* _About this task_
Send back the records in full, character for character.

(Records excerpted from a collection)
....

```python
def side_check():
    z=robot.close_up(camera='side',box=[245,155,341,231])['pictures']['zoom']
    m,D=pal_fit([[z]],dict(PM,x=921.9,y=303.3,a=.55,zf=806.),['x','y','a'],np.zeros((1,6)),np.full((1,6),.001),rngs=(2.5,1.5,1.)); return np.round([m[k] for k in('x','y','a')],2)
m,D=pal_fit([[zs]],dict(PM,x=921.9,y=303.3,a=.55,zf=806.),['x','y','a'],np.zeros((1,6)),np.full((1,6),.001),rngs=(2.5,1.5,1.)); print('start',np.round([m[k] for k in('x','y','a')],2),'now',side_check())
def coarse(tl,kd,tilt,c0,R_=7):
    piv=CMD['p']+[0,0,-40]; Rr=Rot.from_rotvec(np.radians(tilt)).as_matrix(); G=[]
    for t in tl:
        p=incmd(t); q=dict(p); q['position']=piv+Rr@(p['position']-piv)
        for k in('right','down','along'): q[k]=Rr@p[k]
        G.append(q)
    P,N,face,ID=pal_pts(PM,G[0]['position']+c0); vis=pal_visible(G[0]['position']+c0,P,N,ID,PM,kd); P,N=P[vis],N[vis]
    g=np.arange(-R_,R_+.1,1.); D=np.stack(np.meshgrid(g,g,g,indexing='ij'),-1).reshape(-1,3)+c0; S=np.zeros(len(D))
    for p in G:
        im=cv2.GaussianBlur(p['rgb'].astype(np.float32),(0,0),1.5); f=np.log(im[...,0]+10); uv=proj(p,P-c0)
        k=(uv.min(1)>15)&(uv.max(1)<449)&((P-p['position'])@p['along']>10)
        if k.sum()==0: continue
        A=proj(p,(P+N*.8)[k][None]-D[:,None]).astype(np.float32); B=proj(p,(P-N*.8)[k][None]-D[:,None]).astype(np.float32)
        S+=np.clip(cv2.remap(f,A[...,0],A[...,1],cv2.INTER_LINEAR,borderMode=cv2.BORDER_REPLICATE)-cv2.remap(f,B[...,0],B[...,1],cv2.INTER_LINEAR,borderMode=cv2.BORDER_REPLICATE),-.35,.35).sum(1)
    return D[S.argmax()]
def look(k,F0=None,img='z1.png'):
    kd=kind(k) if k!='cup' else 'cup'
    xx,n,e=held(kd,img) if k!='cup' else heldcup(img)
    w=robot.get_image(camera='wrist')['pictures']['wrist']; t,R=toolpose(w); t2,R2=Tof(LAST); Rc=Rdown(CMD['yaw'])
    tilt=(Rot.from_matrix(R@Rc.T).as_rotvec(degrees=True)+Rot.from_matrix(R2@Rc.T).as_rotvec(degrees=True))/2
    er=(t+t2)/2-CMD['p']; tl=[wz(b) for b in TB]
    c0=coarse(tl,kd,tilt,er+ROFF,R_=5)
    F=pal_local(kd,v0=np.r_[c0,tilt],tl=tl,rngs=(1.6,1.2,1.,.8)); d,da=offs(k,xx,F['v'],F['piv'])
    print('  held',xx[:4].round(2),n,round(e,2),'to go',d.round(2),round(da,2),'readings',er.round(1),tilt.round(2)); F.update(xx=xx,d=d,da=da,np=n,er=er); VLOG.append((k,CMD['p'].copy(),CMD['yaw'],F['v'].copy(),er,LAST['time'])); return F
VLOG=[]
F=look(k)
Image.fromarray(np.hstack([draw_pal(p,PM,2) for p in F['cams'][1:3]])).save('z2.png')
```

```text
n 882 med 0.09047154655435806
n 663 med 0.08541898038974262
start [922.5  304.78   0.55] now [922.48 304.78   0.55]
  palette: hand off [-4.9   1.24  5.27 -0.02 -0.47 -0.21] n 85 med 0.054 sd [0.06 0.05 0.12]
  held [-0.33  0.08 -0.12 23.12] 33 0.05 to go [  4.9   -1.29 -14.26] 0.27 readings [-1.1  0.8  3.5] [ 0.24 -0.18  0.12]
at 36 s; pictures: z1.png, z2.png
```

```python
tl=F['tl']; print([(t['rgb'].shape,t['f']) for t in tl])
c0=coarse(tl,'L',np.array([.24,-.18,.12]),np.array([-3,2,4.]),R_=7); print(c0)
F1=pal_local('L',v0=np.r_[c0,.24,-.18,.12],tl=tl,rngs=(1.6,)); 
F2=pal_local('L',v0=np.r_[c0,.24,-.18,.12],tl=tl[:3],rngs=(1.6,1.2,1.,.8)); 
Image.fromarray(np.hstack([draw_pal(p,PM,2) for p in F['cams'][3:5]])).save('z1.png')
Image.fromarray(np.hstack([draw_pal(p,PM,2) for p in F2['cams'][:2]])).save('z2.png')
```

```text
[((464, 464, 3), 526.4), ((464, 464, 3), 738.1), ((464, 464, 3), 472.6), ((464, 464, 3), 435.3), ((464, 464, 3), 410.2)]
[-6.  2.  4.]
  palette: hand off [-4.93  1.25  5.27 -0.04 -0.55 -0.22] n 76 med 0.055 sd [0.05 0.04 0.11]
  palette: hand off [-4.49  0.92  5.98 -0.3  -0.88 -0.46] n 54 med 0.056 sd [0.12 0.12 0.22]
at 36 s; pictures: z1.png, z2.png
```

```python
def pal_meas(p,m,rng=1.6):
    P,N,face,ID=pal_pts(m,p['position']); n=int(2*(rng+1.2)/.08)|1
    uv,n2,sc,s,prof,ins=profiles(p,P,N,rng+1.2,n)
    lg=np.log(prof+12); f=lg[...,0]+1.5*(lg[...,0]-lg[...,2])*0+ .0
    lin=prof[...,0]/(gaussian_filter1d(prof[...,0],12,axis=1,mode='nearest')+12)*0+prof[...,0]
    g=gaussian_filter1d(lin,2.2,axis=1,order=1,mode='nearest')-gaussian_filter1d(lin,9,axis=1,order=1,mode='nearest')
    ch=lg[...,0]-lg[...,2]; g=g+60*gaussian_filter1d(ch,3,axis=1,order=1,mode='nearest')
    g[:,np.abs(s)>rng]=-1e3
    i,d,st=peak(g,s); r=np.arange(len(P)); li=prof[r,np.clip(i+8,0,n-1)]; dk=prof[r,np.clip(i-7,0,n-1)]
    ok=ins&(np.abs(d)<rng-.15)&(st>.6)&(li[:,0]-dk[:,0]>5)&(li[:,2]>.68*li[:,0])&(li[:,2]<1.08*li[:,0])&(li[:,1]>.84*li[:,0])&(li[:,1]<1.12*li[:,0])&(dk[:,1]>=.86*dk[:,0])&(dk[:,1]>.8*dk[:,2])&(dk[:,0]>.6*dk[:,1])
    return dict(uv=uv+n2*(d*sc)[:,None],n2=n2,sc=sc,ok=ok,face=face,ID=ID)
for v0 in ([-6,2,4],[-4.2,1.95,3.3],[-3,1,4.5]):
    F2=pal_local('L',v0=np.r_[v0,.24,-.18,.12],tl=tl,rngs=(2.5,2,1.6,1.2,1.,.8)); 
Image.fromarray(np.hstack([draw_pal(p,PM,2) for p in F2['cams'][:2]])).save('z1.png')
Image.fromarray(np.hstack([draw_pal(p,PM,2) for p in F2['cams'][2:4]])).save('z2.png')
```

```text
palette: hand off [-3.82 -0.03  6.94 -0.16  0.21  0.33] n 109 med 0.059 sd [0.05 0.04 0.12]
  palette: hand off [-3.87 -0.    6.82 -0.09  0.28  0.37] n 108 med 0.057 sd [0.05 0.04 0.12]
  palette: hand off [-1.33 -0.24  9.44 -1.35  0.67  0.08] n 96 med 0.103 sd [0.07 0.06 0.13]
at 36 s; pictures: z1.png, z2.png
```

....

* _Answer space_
```python
def side_check():
    z=robot.close_up(camera='side',box=[245,155,341,231])['pictures']['zoom']
    m,D=pal_fit([[z]],dict(PM,x=921.9,y=303.3,a=.55,zf=806.),['x','y','a'],np.zeros((1,6)),np.full((1,6),.001),rngs=(2.5,1.5,1.)); return np.round([m[k] for k in('x','y','a')],2)
m,D=pal_fit([[zs]],dict(PM,x=921.9,y=303.3,a=.55,zf=806.),['x','y','a'],np.zeros((1,6)),np.full((1,6),.001),rngs=(2.5,1.5,1.)); print('start',np.round([m[k] for k in('x','y','a')],2),'now',side_check())
def coarse(tl,kd,tilt,c0,R_=7):
    piv=CMD['p']+[0,0,-40]; Rr=Rot.from_rotvec(np.radians(tilt)).as_matrix(); G=[]
    for t in tl:
        p=incmd(t); q=dict(p); q['position']=piv+Rr@(p['position']-piv)
        for k in('right','down','along'): q[k]=Rr@p[k]
        G.append(q)
    P,N,face,ID=pal_pts(PM,G[0]['position']+c0); vis=pal_visible(G[0]['position']+c0,P,N,ID,PM,kd); P,N=P[vis],N[vis]
    g=np.arange(-R_,R_+.1,1.); D=np.stack(np.meshgrid(g,g,g,indexing='ij'),-1).reshape(-1,3)+c0; S=np.zeros(len(D))
    for p in G:
        im=cv2.GaussianBlur(p['rgb'].astype(np.float32),(0,0),1.5); f=np.log(im[...,0]+10); uv=proj(p,P-c0)
        k=(uv.min(1)>15)&(uv.max(1)<449)&((P-p['position'])@p['along']>10)
        if k.sum()==0: continue
        A=proj(p,(P+N*.8)[k][None]-D[:,None]).astype(np.float32); B=proj(p,(P-N*.8)[k][None]-D[:,None]).astype(np.float32)
        S+=np.clip(cv2.remap(f,A[...,0],A[...,1],cv2.INTER_LINEAR,borderMode=cv2.BORDER_REPLICATE)-cv2.remap(f,B[...,0],B[...,1],cv2.INTER_LINEAR,borderMode=cv2.BORDER_REPLICATE),-.35,.35).sum(1)
    return D[S.argmax()]
def look(k,F0=None,img='z1.png'):
    kd=kind(k) if k!='cup' else 'cup'
    xx,n,e=held(kd,img) if k!='cup' else heldcup(img)
    w=robot.get_image(camera='wrist')['pictures']['wrist']; t,R=toolpose(w); t2,R2=Tof(LAST); Rc=Rdown(CMD['yaw'])
    tilt=(Rot.from_matrix(R@Rc.T).as_rotvec(degrees=True)+Rot.from_matrix(R2@Rc.T).as_rotvec(degrees=True))/2
    er=(t+t2)/2-CMD['p']; tl=[wz(b) for b in TB]
    c0=coarse(tl,kd,tilt,er+ROFF,R_=5)
    F=pal_local(kd,v0=np.r_[c0,tilt],tl=tl,rngs=(1.6,1.2,1.,.8)); d,da=offs(k,xx,F['v'],F['piv'])
    print('  held',xx[:4].round(2),n,round(e,2),'to go',d.round(2),round(da,2),'readings',er.round(1),tilt.round(2)); F.update(xx=xx,d=d,da=da,np=n,er=er); VLOG.append((k,CMD['p'].copy(),CMD['yaw'],F['v'].copy(),er,LAST['time'])); return F
VLOG=[]
F=look(k)
Image.fromarray(np.hstack([draw_pal(p,PM,2) for p in F['cams'][1:3]])).save('z2.png')
```

```text
n 882 med 0.09047154655435806
n 663 med 0.08541898038974262
start [922.5  304.78   0.55] now [922.48 304.78   0.55]
  palette: hand off [-4.9   1.24  5.27 -0.02 -0.47 -0.21] n 85 med 0.054 sd [0.06 0.05 0.12]
  held [-0.33  0.08 -0.12 23.12] 33 0.05 to go [  4.9   -1.29 -14.26] 0.27 readings [-1.1  0.8  3.5] [ 0.24 -0.18  0.12]
at 36 s; pictures: z1.png, z2.png
```

```python
tl=F['tl']; print([(t['rgb'].shape,t['f']) for t in tl])
c0=coarse(tl,'L',np.array([.24,-.18,.12]),np.array([-3,2,4.]),R_=7); print(c0)
F1=pal_local('L',v0=np.r_[c0,.24,-.18,.12],tl=tl,rngs=(1.6,)); 
F2=pal_local('L',v0=np.r_[c0,.24,-.18,.12],tl=tl[:3],rngs=(1.6,1.2,1.,.8)); 
Image.fromarray(np.hstack([draw_pal(p,PM,2) for p in F['cams'][3:5]])).save('z1.png')
Image.fromarray(np.hstack([draw_pal(p,PM,2) for p in F2['cams'][:2]])).save('z2.png')
```

```text
[((464, 464, 3), 526.4), ((464, 464, 3), 738.1), ((464, 464, 3), 472.6), ((464, 464, 3), 435.3), ((464, 464, 3), 410.2)]
[-6.  2.  4.]
  palette: hand off [-4.93  1.25  5.27 -0.04 -0.55 -0.22] n 76 med 0.055 sd [0.05 0.04 0.11]
  palette: hand off [-4.49  0.92  5.98 -0.3  -0.88 -0.46] n 54 med 0.056 sd [0.12 0.12 0.22]
at 36 s; pictures: z1.png, z2.png
```

```python
def pal_meas(p,m,rng=1.6):
    P,N,face,ID=pal_pts(m,p['position']); n=int(2*(rng+1.2)/.08)|1
    uv,n2,sc,s,prof,ins=profiles(p,P,N,rng+1.2,n)
    lg=np.log(prof+12); f=lg[...,0]+1.5*(lg[...,0]-lg[...,2])*0+ .0
    lin=prof[...,0]/(gaussian_filter1d(prof[...,0],12,axis=1,mode='nearest')+12)*0+prof[...,0]
    g=gaussian_filter1d(lin,2.2,axis=1,order=1,mode='nearest')-gaussian_filter1d(lin,9,axis=1,order=1,mode='nearest')
    ch=lg[...,0]-lg[...,2]; g=g+60*gaussian_filter1d(ch,3,axis=1,order=1,mode='nearest')
    g[:,np.abs(s)>rng]=-1e3
    i,d,st=peak(g,s); r=np.arange(len(P)); li=prof[r,np.clip(i+8,0,n-1)]; dk=prof[r,np.clip(i-7,0,n-1)]
    ok=ins&(np.abs(d)<rng-.15)&(st>.6)&(li[:,0]-dk[:,0]>5)&(li[:,2]>.68*li[:,0])&(li[:,2]<1.08*li[:,0])&(li[:,1]>.84*li[:,0])&(li[:,1]<1.12*li[:,0])&(dk[:,1]>=.86*dk[:,0])&(dk[:,1]>.8*dk[:,2])&(dk[:,0]>.6*dk[:,1])
    return dict(uv=uv+n2*(d*sc)[:,None],n2=n2,sc=sc,ok=ok,face=face,ID=ID)
for v0 in ([-6,2,4],[-4.2,1.95,3.3],[-3,1,4.5]):
    F2=pal_local('L',v0=np.r_[v0,.24,-.18,.12],tl=tl,rngs=(2.5,2,1.6,1.2,1.,.8)); 
Image.fromarray(np.hstack([draw_pal(p,PM,2) for p in F2['cams'][:2]])).save('z1.png')
Image.fromarray(np.hstack([draw_pal(p,PM,2) for p in F2['cams'][2:4]])).save('z2.png')
```

```text
palette: hand off [-3.82 -0.03  6.94 -0.16  0.21  0.33] n 109 med 0.059 sd [0.05 0.04 0.12]
  palette: hand off [-3.87 -0.    6.82 -0.09  0.28  0.37] n 108 med 0.057 sd [0.05 0.04 0.12]
  palette: hand off [-1.33 -0.24  9.44 -1.35  0.67  0.08] n 96 med 0.103 sd [0.07 0.06 0.13]
at 36 s; pictures: z1.png, z2.png
```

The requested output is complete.